FAQ (questions fréquentes)

Puis-je porter plainte sans “preuves parfaites” ?

Oui, c'est possible. Concrètement, plus vous avez d'éléments (journal des faits, messages, témoins, certificats), plus votre démarche est étayée. Commencez à documenter dès maintenant.

Que faire si l'employeur ne réagit pas ?

Formalisez vos alertes par écrit, sollicitez les interlocuteurs internes (RH, CSE/représentants du personnel) et demandez conseil à un professionnel. Selon les situations, des recours externes peuvent être envisagés (inspection du travail, Défenseur des droits, prud'hommes, pénal).

Et, si le harcèlement est en ligne et anonyme ?

Dans ce cas :

  • Conservez des captures d'écran et les URLs.
  • Signalez sur la plateforme
  • Sécurisez vos comptes. L'anonymat n'empêche pas toujours l'identification, mais cela dépend des faits et des démarches engagées.

Que faire si je suis mineur(e) ?

Parlez à un adulte de confiance (parent, CPE, infirmier(ère) scolaire, professeur). Un signalement via l'établissement est souvent une première étape et un accompagnement peut être mis en place.

Combien de temps garder les preuves ?

Gardez-les le plus longtemps possible, surtout si la situation dure ou si vous envisagez une démarche. En cas de doute sur les délais applicables à votre situation, demandez conseil.
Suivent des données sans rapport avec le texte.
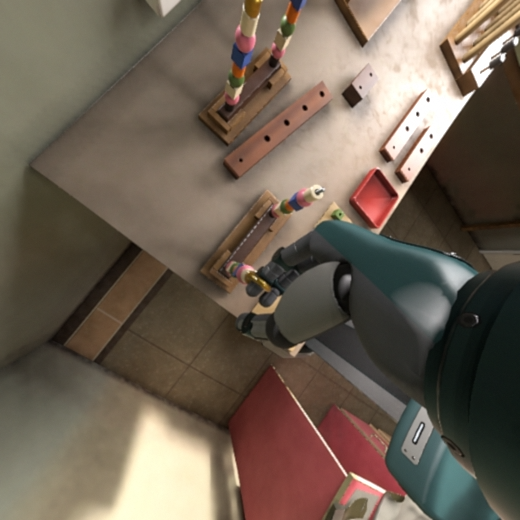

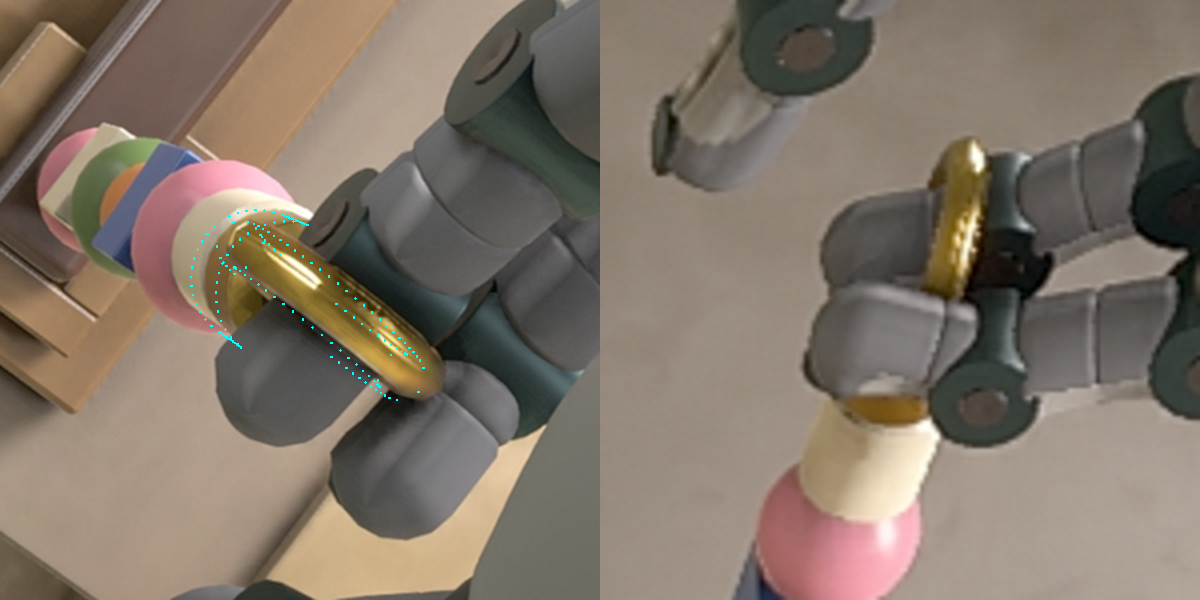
Par ailleurs, pour d'autres formes de harcèlement, la victime peut porter plainte auprès de diverses entités telles que les forces de l'ordre, le procureur de la République, des organismes d'aide aux victimes. Si le harcèlement a lieu sur le lieu de travail, il est généralement utile d'en informer votre responsable ou votre supérieur hiérarchique (ou un autre interlocuteur interne si la hiérarchie est impliquée).

Dans les cas de harcèlement de la part de l'employeur, vous pouvez vous rapprocher des représentants des travailleurs ou des représentants syndicaux, qui peuvent conseiller et intervenir. En cas de cyberharcèlement, des dispositifs de signalement existent en France (par exemple PHAROS). Certaines plateformes proposent aussi des outils de signalement intégrés.
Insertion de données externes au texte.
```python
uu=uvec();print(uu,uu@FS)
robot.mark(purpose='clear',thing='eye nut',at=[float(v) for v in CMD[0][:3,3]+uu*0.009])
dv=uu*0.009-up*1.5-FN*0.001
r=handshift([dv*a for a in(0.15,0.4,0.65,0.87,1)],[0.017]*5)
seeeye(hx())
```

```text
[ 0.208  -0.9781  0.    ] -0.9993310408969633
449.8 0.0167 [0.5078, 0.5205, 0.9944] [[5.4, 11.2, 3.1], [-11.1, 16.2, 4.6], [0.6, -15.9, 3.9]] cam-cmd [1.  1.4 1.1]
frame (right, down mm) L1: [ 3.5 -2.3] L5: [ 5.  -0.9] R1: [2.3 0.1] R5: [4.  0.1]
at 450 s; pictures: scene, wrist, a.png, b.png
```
Le harcèlement : un problème à considérer

Le harcèlement est un problème grave et complexe qui peut concerner toute personne. Quel que soit son type, il est essentiel de l'identifier, d'en parler et de prendre des mesures adaptées pour se préserver et protéger les autres.

Les 5 points à retenir

  • Identifier : répétition, contexte, impact (sans confondre avec un conflit ponctuel).
  • Se mettre en sécurité : surtout en cas de menaces, suivi, violences, escalade.
  • Documenter : journal des faits et traces (messages, captures, témoins, certificats).
  • Chercher du soutien : proche et interlocuteur légitime et professionnel si besoin.
  • Activer les recours adaptés : école, travail, plateformes, forces de l'ordre, conseil juridique.

Lutter contre le harcèlement est une responsabilité collective qui passe par la sensibilisation, le soutien aux victimes et une réaction ferme face aux comportements inacceptables. Si vous ne savez pas par où commencer : notez les faits et parlez-en à une personne de confiance.